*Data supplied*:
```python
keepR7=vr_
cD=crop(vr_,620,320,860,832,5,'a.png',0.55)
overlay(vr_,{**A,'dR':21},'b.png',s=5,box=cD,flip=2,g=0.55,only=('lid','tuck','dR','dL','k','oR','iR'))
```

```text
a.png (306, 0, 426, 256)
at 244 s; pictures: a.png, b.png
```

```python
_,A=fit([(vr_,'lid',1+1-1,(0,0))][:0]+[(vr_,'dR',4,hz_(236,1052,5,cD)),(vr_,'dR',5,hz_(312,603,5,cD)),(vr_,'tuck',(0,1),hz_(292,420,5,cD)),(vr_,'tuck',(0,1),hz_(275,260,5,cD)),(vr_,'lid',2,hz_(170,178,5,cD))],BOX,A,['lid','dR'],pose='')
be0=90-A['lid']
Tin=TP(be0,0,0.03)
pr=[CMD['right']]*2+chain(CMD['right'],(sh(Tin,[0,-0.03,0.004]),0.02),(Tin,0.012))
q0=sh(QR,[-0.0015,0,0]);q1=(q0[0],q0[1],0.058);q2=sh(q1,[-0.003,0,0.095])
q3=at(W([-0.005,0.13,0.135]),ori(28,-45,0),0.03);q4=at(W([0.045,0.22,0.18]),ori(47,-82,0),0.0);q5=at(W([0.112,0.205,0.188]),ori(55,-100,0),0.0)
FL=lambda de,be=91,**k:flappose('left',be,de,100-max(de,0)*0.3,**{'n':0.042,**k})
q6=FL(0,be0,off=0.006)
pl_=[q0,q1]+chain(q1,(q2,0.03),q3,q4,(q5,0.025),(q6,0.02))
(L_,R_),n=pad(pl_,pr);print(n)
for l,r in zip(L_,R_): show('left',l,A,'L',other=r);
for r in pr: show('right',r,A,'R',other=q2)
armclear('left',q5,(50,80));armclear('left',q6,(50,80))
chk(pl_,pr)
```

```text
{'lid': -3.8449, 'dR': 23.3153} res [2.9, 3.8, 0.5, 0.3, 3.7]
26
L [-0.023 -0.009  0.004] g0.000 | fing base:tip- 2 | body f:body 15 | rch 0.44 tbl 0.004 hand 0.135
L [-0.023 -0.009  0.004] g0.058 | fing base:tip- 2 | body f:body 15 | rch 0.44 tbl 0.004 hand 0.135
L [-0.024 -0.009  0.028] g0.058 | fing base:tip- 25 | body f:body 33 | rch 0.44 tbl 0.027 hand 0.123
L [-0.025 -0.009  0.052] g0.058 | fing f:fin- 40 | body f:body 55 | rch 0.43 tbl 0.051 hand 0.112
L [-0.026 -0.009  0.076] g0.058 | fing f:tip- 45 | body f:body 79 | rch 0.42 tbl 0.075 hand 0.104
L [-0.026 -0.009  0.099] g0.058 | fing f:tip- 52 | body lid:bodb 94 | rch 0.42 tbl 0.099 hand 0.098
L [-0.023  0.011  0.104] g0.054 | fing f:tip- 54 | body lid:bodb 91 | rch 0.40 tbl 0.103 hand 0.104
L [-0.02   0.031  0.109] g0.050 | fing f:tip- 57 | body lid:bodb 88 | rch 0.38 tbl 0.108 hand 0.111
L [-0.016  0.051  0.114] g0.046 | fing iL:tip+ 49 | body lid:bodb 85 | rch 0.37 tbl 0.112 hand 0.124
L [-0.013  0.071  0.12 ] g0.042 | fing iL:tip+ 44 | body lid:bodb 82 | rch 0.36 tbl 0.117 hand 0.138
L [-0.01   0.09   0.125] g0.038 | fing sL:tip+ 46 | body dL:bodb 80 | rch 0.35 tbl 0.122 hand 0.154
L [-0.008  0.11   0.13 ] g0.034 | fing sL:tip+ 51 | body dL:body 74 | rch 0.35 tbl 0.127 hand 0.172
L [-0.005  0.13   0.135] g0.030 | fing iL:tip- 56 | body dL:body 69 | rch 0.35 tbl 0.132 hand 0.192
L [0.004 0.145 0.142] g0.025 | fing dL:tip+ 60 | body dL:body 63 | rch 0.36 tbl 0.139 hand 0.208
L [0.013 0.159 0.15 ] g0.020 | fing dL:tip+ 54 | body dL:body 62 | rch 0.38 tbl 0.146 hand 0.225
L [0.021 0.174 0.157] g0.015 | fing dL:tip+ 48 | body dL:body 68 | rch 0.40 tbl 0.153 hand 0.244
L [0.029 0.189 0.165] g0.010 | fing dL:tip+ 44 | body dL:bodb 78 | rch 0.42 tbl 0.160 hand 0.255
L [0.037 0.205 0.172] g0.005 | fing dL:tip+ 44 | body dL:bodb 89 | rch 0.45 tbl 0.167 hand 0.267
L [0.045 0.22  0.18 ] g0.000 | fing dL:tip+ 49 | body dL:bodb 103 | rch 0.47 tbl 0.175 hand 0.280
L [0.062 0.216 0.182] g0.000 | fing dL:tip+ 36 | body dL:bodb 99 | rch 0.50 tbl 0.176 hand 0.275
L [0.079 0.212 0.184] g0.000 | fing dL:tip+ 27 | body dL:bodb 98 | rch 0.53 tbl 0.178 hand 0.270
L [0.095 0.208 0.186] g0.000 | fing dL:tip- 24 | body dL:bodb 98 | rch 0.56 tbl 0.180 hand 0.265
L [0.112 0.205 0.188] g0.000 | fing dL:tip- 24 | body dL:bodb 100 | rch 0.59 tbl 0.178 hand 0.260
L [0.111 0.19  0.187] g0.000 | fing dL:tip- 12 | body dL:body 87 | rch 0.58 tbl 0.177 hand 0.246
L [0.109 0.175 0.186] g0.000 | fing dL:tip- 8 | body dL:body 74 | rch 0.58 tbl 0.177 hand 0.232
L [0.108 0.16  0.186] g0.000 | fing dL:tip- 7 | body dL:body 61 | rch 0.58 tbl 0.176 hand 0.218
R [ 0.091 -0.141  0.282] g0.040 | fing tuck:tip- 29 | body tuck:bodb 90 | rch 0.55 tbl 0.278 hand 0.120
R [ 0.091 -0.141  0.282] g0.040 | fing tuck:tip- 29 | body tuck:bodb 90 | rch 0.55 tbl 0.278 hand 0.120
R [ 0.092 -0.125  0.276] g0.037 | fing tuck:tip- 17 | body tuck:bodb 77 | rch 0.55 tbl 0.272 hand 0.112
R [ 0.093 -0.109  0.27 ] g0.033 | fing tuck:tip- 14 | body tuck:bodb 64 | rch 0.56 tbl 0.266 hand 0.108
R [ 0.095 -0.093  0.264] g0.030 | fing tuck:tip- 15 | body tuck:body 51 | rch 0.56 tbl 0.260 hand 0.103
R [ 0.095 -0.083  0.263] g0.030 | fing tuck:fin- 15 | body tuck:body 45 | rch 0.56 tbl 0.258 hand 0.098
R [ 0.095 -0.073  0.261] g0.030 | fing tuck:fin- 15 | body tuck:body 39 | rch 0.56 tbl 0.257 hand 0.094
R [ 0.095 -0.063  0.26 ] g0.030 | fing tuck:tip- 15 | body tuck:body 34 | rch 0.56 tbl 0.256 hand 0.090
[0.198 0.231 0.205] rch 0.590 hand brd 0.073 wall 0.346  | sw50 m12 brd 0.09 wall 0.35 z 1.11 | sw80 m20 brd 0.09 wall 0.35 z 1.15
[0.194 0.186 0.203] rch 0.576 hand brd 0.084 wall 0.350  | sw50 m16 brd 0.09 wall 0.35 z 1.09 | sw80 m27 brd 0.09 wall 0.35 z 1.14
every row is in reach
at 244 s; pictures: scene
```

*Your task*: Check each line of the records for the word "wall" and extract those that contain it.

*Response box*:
[0.198 0.231 0.205] rch 0.590 hand brd 0.073 wall 0.346  | sw50 m12 brd 0.09 wall 0.35 z 1.11 | sw80 m20 brd 0.09 wall 0.35 z 1.15
[0.194 0.186 0.203] rch 0.576 hand brd 0.084 wall 0.350  | sw50 m16 brd 0.09 wall 0.35 z 1.09 | sw80 m27 brd 0.09 wall 0.35 z 1.14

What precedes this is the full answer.